Сережа открывает калитку и выходит на улицу с таким чувством, как будто его жизнь отделена, обособлена от жизни домашних, от жизни всех других людей, от всего окружающего. По улице идут кухарки, хозяйки с отягченными провизией корзинами, идут на службу чиновники с портфелями в руках, с выражением оживления наступающей весны на лицах и еще, как казалось Сереже, с тем выражением, что вот у них есть там какое-то дело, которое им нужно, и они хотят его и идут его делать. Почему же, почему только вот он, Сережа, как будто не на своем месте, как будто делает не то, что нужно…

Сережа завернул за угол и пошел вниз. Улица, с тянувшейся посредине аллеей еще не зацветавших акаций, шла под гору, и отсюда видна была большая часть города. Внизу белели домики, сплошь виднелись крыши вперемежку с зеленью деревьев, оттуда несся шум уличной жизни, и весенняя дымка придавала всему легкий голубоватый колорит.

Воробьи целой кучей возились в пыли посреди улицы, прыгая и без умолку чирикая. Сережа близко подошел, приостановился и сделал: «фф-ррр!..» – но воробьи по-прежнему неугомонно скакали, с легкой насмешкой и задорно поглядывая на него.

Тогда Сережа быстро нагнулся, делая вид, что хватает с земли камень. Ранец скатился со спины, съехал ему на затылок и сбил фуражку. Воробьи разом и с шумом полетели густой кучей и тут же сразу рассыпались по ветвям акаций.

«Ишь, поганцы! как из мешка посыпались». – И Сережа поправил ранец, поднял фуражку, ударил ею несколько раз о колено, оглянулся по сторонам и пошел дальше.

Ему вдруг почему-то сделалось легко и весело и очень захотелось подпрыгнуть козлом или пуститься во весь дух, но ведь он был на улице и шел в гимназию.
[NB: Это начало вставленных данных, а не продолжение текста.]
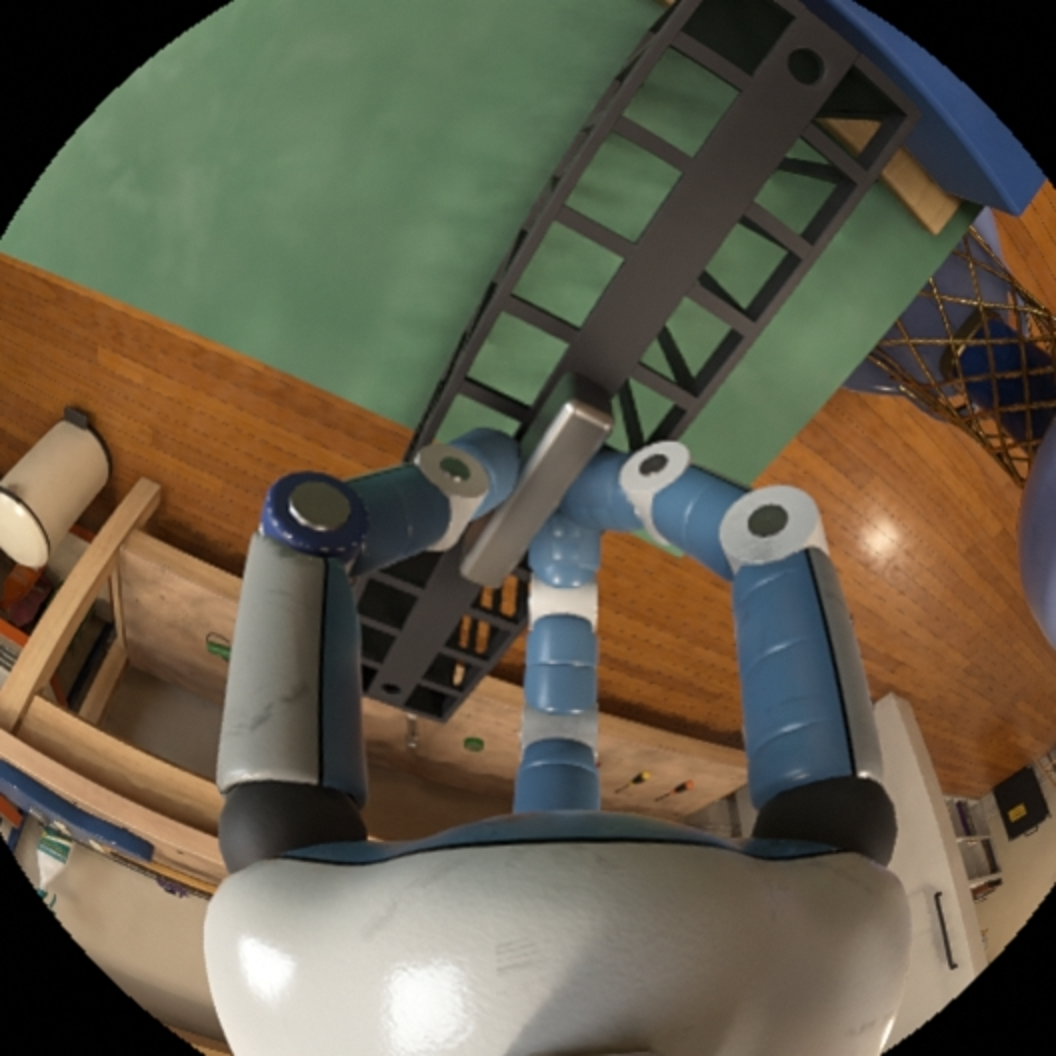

Он сделал серьезное лицо и пощупал у горла, тут ли галстук. Галстука не было. Сережа вспомнил, что он у него в кармане, и решил надеть сейчас, как войдет.

Со всех сторон шли гимназисты с ранцами на спине, с выражением оживления на лицах. Впереди сквозь акации показалась часть огромного белого здания, и ощущение связанности и сознание, что никуда не денешься, не убежишь, опять овладело Сережей, хотя он по наружности с прежним видом оживления потянул к себе огромную дверь и вбежал по лестнице в раздевальную.